“德江(我的家乡)过年真好耍,又吃汤粑又吃嘎。”
儿时,最盼望过年。
留在我记忆深处的,是进了腊月后,乡村里一天比一天浓的年味和我那抑郁的愁思。腊月二十(特别是过年前的最后一次赶场,也称之为封印场),是赶场(即逛街)买年货的日子。要买年画、爆竹、面条、白糖,还有父母给小孩子的新衣服。
孩子们都喜欢“赶场”,我也不例外,因为快过年,家长们出手也大方了,不但能吃到五分毛钱一个的油糍粑(现在也是没次回家都回吃几个),还能雄赳赳、气昂昂地扛回来一根20发的冲天须花(烟花的一种)呢!我们几个孩子都争吵着跟父亲上街,去街上之后,人挤人,堪比在北京深圳这些地方上班挤地铁的场景。
腊月二十四日是“扬尘”的祭日,家家户户都要“打扬尘(就是把房屋里里外外打扫一遍)”。父亲用被单、晒箕、箬帽,把灶头、水缸、菜橱和桌椅遮盖起来,头戴草帽或包上帕子,挥动长柄“尘帚”,将横梁上、墙角处的蜘蛛网和灰尘掸下来,然后清扫垃圾,擦门窗,洗家具,使家居环境干净、整洁、亮堂,以迎接新年的到来。特别是厨房里的土灶,要清理得格外小心,千万不能得罪了灶王爷,怕他上天庭奏事。
村子里,家家都开始磨米粉备汤圆面料。石碓已经没有几处了,寨上人家就几户人家拼起来合舂一个晚上。这时候寨上的三处石碓“嘭嘭嘭嘭”响起来,煞是热闹。推绿豆粉是土家人(我是土家族,所以我们那边称为土家人)过年的必办之事,母亲把大米浸泡在盆里、配上红薯和韭菜之类的作料,用石磨一转一转磨出来,看到白里带绿的粉浆从磨盘四周慢慢流出,我就在旁边拍手叫喊:“过年了,吃绿豆粉了!”二十六七,各家各户开始做豆腐、杀年猪、宰鸡鸭,大人们整天忙得团团转,孩子们却快乐至极。

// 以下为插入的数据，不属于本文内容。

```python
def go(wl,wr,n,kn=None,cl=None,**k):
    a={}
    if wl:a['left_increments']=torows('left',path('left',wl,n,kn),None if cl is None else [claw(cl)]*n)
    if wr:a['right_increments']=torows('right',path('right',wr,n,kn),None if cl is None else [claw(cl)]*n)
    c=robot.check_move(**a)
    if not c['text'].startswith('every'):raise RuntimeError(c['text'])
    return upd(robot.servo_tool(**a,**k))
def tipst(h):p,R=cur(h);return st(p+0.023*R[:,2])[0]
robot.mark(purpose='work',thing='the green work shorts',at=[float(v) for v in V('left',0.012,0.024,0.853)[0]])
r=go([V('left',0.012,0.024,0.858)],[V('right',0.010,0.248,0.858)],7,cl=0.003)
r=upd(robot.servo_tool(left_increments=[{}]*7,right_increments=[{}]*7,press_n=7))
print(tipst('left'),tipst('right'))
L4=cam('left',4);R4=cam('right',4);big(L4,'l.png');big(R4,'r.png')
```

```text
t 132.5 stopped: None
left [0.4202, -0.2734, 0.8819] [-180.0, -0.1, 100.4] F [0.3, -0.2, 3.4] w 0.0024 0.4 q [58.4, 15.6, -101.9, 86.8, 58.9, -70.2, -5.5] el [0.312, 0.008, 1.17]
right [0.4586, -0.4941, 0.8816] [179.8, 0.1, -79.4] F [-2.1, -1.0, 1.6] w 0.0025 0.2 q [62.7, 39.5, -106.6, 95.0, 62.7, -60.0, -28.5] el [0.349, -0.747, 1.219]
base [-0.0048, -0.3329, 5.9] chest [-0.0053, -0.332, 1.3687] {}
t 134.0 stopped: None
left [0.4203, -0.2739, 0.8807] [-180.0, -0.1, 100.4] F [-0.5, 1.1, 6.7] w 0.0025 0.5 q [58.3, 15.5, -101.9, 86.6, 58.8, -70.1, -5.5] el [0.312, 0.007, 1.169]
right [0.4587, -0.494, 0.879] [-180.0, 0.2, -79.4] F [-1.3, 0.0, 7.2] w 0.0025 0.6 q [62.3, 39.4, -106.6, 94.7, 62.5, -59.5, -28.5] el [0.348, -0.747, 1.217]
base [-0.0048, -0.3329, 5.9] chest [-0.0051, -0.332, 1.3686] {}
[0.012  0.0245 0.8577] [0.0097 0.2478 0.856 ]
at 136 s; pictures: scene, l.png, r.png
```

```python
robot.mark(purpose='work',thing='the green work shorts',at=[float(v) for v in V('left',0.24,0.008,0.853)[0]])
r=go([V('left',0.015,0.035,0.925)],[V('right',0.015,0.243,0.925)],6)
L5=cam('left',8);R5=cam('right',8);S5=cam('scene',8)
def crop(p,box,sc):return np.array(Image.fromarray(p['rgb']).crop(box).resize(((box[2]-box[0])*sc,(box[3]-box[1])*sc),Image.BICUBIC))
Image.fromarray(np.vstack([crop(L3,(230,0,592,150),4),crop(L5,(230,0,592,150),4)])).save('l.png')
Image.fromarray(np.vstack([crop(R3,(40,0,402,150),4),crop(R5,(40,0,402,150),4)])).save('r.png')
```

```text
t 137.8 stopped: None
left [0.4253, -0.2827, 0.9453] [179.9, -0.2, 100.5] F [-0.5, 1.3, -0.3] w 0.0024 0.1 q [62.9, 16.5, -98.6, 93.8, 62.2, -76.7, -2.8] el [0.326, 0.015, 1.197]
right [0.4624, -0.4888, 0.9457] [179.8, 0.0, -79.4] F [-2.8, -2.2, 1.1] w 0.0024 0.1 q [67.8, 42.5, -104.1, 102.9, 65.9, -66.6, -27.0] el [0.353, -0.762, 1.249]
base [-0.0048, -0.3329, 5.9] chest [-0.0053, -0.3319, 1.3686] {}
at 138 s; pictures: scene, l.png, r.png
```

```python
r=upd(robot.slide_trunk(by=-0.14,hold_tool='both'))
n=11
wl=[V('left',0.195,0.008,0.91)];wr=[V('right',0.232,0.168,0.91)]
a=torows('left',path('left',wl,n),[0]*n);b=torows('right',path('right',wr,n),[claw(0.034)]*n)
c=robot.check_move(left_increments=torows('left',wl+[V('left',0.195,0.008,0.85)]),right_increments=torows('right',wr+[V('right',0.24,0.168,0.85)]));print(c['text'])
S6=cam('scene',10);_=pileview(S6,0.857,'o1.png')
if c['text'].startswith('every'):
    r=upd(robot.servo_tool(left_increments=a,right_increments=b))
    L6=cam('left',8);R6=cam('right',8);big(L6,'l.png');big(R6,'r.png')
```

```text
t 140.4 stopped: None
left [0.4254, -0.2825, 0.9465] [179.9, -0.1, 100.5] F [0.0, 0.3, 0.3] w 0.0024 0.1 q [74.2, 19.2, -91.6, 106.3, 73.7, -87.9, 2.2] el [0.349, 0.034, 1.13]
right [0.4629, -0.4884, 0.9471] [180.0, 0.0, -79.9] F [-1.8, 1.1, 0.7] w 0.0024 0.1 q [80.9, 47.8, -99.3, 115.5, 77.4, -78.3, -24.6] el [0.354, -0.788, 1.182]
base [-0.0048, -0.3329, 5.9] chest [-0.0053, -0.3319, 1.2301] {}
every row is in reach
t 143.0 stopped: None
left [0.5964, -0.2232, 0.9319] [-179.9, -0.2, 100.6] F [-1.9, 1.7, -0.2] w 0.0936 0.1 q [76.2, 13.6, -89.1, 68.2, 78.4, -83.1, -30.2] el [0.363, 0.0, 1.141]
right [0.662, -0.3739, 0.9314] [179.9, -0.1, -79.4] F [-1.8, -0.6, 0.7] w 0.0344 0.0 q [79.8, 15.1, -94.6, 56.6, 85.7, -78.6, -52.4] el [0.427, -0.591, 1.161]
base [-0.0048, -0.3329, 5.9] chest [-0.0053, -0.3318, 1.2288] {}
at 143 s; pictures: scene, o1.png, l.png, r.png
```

除夕那一天,我们村都会熬猪头(自我记事起就有这样一个习俗)熬好了猪头之后就开始祭逝(就是叫我们已走的近亲属来吃饭)要等他们吃完后,我们才可以吃饭。大年初一的早上凌晨五点左右起来放鞭炮,虽然我不知道为什么,还有就是初一早上不能洗头等一些习俗,不过现在很多儿时的习俗已慢慢的淡化,现在的年味也没有儿时的味道,越来越感觉乏味。